As a result of the reductions to our 2020 capital budget, we expect to incur roughly 15 million of CAPEX per month from July onwards, and our full-year refining CAPEX should be approximately $360 million. We have incurred 75% of our refining capital expenditures during the first half of the year. We took aggressive steps in the second quarter to reduce our cost structure and shore up our balance sheet. We completed the sale of five hydrogen plants to Air Products for 530 million and issued 1 billion of senior secured notes.

Our current liquidity is approximately 1.9 billion based on a cash balance of 1.2 billion and more than 700 million of available borrowing capacity under our asset-backed revolving credit facility. Since May, we repaid approximately 300 million on our revolving credit facility and have seen our borrowing base increase as commodity prices rebounded since the April lows. We have experienced significant working capital swing since the beginning of the year, primarily as a result of unprecedented volatility in the crude market. During the second quarter, we saw a benefit from normalized working capital versus the headwind we experienced in the first quarter of the year.

This benefit was outweighed as we sourced more economic waterborne barrels that typically carry shorter payment terms. This, in conjunction with a slight build in inventory, resulted in an overall use of working capital of approximately $35 million for the quarter. Operator, we've completed our opening remarks, and we'd be pleased to take any questions.

Questions & Answers:


Operator

[Operator instructions] Your first question comes from Manav Gupta of Credit Suisse.

Manav Gupta -- Credit Suisse -- Analyst

Hey, guys. Can you hear me?

Tom Nimbley -- Chief Executive Officer

Yes, Manav.

Manav Gupta -- Credit Suisse -- Analyst

OK. So, Tom, we keep hearing these news items where Google is saying, "We'll probably bring back employees second half of next year." Or Facebook is saying, "We're not bringing back employees. There's no time line." I'm trying to understand, what's the demand for California? I mean, what's the gasoline outlook for California, where all these big techs don't actually want to bring back their to employees? And is this a problem which can be solved with lower operating rates for the time being or do you actually think there is a need for capacity rationalization in California to bring back margins on a normalized level?

Tom Nimbley -- Chief Executive Officer

It's a great question, multi-folded.

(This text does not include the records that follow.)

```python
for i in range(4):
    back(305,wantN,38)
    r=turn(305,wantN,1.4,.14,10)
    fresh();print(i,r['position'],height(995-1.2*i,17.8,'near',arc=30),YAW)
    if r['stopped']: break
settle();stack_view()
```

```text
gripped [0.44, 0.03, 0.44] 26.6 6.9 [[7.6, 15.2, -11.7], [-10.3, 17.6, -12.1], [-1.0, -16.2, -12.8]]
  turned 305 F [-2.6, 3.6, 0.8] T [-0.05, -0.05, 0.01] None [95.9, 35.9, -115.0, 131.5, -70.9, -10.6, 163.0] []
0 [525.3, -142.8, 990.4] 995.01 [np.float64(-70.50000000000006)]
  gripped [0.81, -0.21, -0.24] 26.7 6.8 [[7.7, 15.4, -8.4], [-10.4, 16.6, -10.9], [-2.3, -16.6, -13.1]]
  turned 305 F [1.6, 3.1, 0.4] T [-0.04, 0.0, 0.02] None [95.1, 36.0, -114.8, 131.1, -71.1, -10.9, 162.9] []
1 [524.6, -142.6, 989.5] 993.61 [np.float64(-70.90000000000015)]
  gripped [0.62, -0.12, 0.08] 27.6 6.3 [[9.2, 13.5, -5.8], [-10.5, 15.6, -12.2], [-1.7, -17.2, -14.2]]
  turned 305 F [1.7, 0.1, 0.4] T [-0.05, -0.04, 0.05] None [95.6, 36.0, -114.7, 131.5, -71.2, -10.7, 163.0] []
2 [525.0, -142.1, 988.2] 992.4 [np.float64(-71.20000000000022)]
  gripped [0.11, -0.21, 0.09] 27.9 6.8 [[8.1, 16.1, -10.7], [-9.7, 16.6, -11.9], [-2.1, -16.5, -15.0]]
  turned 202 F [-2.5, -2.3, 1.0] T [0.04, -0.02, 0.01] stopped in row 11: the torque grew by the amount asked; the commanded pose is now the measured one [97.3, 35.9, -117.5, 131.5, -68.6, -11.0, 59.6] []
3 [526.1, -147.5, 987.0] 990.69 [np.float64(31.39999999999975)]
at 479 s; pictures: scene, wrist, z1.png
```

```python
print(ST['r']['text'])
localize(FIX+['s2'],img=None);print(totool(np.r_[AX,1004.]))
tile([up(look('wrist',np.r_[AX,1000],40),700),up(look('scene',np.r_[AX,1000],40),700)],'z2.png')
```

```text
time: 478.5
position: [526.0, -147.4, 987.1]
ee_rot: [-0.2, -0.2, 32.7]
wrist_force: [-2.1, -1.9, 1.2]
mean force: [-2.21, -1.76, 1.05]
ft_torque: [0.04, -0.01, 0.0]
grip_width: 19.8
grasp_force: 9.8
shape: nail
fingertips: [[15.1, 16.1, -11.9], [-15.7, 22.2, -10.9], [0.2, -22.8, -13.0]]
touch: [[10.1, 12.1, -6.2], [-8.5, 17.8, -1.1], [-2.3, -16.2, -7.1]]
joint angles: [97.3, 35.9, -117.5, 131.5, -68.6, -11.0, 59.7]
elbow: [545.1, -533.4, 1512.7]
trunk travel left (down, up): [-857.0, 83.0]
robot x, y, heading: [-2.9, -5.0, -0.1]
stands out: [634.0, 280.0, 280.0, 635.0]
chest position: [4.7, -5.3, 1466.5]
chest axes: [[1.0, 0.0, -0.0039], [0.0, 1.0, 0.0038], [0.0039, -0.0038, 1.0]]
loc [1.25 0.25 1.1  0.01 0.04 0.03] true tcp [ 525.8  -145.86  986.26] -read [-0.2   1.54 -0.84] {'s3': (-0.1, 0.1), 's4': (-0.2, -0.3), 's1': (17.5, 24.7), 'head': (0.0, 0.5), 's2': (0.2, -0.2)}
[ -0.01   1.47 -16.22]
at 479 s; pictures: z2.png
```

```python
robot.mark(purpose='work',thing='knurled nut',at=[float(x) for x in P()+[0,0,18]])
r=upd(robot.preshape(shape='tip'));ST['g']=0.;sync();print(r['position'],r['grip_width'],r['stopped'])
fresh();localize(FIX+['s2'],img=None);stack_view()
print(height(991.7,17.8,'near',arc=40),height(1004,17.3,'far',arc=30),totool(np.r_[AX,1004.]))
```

But let me just say that we certainly saw Google's announcement that Californians love to drive. And they're going to continue to drive when this pandemic passes. If you actually look, and I'm sure you do, look at PADD 5 and California, we're absolutely terrible.

We had negative cracks in April, which severely impacted our earnings on the West Coast. But as of Wednesday's EIA report, the inventory in PADD 5 was sub-20, sub-30 million barrels, 29.7 million barrels. Frankly, the refineries have done a very, very good job across the country in many ways, but also mainly in PADD 5, where utilization's been around 70%. And it has helped clean up the inventories, and the cracks have responded.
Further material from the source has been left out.